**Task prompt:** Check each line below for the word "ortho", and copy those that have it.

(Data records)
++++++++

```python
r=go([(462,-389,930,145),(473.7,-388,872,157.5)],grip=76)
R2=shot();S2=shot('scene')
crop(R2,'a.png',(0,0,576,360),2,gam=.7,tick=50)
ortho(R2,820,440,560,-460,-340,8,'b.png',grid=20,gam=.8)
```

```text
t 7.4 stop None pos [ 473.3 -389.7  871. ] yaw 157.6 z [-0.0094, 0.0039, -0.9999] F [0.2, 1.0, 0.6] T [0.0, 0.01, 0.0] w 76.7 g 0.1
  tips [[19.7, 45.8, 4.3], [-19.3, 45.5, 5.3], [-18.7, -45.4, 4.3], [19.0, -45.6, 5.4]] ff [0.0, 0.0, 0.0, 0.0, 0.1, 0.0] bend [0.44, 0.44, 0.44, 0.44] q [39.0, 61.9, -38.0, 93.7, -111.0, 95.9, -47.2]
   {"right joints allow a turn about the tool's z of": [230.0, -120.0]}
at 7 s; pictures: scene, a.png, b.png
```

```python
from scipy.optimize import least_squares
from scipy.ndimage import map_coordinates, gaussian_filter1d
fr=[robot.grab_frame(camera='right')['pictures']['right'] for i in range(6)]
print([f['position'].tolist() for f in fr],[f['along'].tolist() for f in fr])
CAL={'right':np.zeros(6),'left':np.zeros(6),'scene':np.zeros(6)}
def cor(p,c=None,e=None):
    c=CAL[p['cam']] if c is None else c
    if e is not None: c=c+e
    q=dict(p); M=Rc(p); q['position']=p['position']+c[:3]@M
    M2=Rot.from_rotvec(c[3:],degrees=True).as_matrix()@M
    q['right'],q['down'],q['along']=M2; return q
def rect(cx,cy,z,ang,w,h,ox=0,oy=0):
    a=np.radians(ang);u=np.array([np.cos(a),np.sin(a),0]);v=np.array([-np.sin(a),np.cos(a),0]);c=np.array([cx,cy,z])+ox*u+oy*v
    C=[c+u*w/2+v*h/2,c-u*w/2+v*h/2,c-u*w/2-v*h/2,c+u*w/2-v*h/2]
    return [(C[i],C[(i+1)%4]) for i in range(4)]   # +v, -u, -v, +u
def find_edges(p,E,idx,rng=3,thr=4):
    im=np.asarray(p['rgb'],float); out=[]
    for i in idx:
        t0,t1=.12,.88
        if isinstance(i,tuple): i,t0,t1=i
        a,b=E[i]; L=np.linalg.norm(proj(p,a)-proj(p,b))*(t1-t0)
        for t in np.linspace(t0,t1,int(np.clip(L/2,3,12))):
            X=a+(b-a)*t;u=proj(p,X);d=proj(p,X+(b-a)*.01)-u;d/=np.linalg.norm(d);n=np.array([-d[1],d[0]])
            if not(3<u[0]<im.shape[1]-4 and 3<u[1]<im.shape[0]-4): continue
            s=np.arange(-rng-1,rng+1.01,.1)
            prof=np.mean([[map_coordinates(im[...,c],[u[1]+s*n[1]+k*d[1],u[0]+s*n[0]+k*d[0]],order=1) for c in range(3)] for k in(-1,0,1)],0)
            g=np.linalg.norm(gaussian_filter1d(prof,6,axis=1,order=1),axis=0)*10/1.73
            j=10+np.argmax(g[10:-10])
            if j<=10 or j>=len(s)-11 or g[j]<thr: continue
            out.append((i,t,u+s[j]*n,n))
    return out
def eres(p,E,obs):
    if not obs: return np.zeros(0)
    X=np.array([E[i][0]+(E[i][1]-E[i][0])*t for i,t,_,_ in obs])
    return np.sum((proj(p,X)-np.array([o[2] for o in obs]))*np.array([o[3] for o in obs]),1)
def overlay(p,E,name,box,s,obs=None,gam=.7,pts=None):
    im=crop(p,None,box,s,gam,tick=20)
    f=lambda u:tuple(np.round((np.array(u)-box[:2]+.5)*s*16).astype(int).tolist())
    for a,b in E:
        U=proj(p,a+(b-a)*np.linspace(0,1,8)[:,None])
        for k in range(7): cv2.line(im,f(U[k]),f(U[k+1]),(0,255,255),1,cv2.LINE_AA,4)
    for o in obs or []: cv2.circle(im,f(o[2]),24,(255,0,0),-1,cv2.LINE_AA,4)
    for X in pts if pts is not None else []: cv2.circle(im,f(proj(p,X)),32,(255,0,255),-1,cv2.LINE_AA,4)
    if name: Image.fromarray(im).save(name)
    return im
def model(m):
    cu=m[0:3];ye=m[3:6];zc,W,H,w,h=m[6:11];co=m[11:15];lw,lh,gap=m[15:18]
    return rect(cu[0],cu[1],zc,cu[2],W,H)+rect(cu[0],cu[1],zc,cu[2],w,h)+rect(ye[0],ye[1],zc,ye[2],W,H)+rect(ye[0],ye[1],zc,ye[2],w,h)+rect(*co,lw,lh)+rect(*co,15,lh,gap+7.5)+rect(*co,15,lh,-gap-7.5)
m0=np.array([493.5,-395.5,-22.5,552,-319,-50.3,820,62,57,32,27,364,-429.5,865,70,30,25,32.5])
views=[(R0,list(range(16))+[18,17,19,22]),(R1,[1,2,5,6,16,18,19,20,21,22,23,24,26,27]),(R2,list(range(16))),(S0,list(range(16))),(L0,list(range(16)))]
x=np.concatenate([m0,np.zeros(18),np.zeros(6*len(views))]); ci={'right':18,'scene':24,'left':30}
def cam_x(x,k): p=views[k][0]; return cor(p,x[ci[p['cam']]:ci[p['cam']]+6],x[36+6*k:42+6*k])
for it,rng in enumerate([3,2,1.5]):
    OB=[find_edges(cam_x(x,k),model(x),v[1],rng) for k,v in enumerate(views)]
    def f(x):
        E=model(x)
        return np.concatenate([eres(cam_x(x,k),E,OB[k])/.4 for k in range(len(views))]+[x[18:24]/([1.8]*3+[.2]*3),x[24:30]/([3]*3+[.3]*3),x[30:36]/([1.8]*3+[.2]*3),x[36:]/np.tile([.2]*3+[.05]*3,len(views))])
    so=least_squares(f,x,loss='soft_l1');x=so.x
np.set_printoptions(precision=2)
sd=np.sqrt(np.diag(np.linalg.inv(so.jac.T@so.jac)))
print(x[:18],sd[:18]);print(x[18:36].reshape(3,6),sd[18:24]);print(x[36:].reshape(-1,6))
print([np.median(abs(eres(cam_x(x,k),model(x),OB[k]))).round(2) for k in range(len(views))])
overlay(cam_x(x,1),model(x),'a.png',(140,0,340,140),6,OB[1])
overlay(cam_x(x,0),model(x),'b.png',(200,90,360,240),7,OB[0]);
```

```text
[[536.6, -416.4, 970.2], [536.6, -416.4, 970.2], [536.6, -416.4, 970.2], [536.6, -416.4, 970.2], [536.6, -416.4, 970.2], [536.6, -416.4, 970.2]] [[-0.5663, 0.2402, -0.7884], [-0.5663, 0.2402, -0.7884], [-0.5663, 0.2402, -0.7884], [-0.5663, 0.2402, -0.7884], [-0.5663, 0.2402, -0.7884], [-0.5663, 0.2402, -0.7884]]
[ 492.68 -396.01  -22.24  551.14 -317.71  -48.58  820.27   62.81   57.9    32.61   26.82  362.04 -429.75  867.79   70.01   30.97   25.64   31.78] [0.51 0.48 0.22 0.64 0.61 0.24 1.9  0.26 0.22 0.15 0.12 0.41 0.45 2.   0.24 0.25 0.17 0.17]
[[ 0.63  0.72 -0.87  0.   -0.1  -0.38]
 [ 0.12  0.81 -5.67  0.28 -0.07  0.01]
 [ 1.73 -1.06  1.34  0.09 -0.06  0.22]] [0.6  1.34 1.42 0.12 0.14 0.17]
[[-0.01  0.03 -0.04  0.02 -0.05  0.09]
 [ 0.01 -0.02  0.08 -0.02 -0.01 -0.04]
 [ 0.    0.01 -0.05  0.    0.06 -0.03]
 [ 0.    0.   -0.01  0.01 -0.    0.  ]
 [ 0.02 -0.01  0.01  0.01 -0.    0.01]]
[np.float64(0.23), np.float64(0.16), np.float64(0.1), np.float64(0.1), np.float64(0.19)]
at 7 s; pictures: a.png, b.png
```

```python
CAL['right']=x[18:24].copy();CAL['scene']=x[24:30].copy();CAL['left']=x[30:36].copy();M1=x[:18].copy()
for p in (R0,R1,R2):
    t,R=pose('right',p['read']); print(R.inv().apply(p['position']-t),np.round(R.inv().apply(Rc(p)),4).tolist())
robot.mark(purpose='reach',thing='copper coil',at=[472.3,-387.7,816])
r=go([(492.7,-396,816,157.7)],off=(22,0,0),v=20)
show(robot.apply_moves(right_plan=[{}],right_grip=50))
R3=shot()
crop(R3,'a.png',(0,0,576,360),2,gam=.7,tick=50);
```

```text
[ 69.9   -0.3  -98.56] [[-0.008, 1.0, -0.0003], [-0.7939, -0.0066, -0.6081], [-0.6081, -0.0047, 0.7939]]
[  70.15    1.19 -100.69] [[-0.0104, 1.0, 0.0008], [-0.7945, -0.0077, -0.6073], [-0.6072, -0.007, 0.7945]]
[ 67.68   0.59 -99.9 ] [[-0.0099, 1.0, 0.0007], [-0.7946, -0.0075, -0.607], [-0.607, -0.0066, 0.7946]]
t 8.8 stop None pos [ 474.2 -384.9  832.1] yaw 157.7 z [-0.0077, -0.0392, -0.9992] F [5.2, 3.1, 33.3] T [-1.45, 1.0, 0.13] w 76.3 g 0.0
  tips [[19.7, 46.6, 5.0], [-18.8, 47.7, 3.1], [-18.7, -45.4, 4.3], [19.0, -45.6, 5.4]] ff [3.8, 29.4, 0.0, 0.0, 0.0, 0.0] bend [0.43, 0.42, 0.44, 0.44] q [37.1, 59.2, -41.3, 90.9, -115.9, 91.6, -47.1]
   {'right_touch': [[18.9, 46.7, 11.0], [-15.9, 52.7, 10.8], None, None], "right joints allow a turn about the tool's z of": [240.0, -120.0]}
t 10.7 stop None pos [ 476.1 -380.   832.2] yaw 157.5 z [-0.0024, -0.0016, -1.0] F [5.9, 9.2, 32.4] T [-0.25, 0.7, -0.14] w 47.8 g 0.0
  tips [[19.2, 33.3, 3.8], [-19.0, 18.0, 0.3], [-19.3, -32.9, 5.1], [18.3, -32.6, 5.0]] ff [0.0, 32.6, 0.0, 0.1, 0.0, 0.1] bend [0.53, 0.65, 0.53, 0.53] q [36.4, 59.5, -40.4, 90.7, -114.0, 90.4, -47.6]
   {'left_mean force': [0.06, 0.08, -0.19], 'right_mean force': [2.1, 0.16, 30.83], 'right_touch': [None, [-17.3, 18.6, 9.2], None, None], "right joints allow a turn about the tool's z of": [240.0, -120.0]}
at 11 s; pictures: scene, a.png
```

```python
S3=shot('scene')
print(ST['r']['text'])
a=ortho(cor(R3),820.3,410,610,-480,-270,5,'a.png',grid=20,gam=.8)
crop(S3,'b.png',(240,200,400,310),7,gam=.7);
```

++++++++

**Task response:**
ortho(R2,820,440,560,-460,-340,8,'b.png',grid=20,gam=.8)
a=ortho(cor(R3),820.3,410,610,-480,-270,5,'a.png',grid=20,gam=.8)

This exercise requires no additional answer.